4.  FLAXSEED LEMONADE.—­Two tablespoonfuls of whole flaxseed to a pint of boiling water, let it steep three hours, strain when cool and add the juice of two lemons and two tablespoonfuls of honey.  If too thick, put in cold water.  Splendid for colds and suppression of urine.

5.  JELLY WATER.—­Sour jellies dissolved in water make a pleasant drink for fever patients.

6.  TOAST WATER.—­Toast several thin pieces of bread a slice deep brown, but do not blacken or burn.  Break into small pieces and put into a jar.  Pour over the pieces a quart of boiling water; cover the jar and let it stand an hour before using.  Strain if desired.

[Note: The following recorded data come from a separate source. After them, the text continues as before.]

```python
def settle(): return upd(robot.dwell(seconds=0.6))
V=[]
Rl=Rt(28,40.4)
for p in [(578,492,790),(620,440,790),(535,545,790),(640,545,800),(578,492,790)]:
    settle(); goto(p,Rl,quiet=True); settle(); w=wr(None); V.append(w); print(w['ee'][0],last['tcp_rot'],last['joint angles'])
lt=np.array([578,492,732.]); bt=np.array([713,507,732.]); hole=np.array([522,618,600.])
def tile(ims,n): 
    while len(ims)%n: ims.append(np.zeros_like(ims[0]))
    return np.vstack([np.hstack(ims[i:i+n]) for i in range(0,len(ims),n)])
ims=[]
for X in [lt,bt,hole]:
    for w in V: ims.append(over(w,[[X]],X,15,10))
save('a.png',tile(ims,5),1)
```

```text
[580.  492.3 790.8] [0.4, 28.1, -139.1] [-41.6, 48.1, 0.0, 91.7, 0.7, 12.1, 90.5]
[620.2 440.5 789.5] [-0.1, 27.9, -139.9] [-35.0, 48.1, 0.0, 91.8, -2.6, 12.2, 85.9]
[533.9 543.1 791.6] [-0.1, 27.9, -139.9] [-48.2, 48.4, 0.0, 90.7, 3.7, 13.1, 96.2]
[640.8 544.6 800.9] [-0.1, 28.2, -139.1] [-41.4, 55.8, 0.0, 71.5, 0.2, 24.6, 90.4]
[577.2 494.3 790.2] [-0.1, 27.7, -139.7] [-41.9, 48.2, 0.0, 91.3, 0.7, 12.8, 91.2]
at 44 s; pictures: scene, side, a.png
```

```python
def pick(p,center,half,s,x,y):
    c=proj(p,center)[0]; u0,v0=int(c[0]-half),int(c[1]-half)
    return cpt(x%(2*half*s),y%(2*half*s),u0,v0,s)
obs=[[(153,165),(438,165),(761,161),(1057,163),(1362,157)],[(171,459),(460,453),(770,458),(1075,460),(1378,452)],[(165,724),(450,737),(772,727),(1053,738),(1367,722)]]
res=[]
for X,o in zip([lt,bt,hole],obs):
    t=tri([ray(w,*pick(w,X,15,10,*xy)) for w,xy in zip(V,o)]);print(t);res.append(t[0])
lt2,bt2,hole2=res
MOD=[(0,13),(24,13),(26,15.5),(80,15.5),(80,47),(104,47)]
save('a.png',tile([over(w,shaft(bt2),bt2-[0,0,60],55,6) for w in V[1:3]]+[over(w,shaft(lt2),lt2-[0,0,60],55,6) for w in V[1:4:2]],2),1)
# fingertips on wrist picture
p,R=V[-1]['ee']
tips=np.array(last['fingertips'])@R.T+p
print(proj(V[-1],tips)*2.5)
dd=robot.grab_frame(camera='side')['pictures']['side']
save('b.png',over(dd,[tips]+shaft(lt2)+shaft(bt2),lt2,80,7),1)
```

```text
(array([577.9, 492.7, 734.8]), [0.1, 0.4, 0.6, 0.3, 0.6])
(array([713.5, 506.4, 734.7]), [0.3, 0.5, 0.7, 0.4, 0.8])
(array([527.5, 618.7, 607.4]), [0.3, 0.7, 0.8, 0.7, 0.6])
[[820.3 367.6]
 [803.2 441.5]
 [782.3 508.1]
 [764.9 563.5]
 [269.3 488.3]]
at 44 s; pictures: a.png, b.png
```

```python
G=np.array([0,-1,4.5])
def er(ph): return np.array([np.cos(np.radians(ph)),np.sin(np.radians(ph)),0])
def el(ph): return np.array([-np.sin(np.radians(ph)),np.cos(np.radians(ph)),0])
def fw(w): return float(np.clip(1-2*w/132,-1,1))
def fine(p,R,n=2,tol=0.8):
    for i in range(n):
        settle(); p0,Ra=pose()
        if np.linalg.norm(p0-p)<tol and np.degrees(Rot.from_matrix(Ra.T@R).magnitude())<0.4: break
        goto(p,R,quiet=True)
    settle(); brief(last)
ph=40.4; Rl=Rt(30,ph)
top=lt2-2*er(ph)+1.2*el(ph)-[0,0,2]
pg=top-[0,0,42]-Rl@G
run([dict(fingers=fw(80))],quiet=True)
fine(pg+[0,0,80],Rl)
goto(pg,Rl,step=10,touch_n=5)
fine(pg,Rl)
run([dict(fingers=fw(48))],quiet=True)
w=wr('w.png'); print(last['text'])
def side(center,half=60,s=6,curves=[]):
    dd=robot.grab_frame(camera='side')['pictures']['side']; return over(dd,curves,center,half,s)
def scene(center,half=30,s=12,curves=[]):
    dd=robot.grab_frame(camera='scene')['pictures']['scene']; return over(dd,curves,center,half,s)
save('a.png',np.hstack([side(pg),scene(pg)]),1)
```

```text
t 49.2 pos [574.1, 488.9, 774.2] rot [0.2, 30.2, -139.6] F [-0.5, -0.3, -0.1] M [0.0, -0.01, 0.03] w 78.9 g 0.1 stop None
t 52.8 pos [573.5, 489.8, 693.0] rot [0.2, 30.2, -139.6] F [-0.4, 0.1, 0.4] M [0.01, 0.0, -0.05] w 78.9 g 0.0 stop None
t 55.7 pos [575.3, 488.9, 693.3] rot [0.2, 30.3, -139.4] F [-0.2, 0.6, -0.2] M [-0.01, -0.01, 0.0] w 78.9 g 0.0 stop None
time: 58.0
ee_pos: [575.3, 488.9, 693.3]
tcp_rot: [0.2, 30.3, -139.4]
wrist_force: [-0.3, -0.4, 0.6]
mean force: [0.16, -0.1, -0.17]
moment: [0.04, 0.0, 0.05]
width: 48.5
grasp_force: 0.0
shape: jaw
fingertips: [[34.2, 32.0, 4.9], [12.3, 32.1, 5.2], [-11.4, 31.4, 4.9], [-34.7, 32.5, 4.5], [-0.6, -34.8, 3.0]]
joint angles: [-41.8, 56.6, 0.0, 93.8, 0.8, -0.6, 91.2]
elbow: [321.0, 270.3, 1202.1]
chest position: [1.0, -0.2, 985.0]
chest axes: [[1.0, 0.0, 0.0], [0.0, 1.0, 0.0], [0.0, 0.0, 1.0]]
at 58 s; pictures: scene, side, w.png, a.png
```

7.  WHITE OF EGG AND MILK.—­The white of an egg beaten to a stiff froth, and stirred very quickly into a glass of milk, is a very nourishing food for persons whose digestion is weak, also for children who cannot digest milk alone.

8.  EGG COCOA.—­One-half teaspoon cocoa with enough hot water to make a paste.  Take one egg, beat white and yolk separately.  Stir into a cup of milk heated to nearly boiling.  Sweeten if desired.  Very nourishing.

9.  EGG LEMONADE.—­White of one egg, one tablespoonful pulverized sugar, juice of one lemon and one goblet of water.  Beat together.  Very grateful in inflammation of of lungs, stomach or bowels.

10.  BEEF TEA.—­For every quart of tea desired use one pound of fresh beef, from which all fat, bones and sinews have been carefully removed; cut the beef into pieces a quarter of an inch thick and mix with a pint of cold water.  Let it stand an hour, then pour into a glass fruit can and place in a vessel of water; let it heat on the stove another hour, but do not let it boil.  Strain before using.

JELLIES.

1.  SAGO JELLY.—­Simmer gently in a pint of water two tablespoonfuls of sago until it thickens, frequently stirring.  A little sugar may be added if desired.

2.  CHICKEN JELLY.—­Take half a raw chicken, tie in a coarse cloth and pound, till well mashed, bones and meat together.  Place the mass in a covered dish with water sufficient to cover it well.  Allow it to simmer slowly till the liquor is reduced about one-half and the meat is thoroughly cooked.  Press through a fine sieve or cloth, and salt to taste.  Place on the stove to simmer about five minutes When cold remove all particles of grease.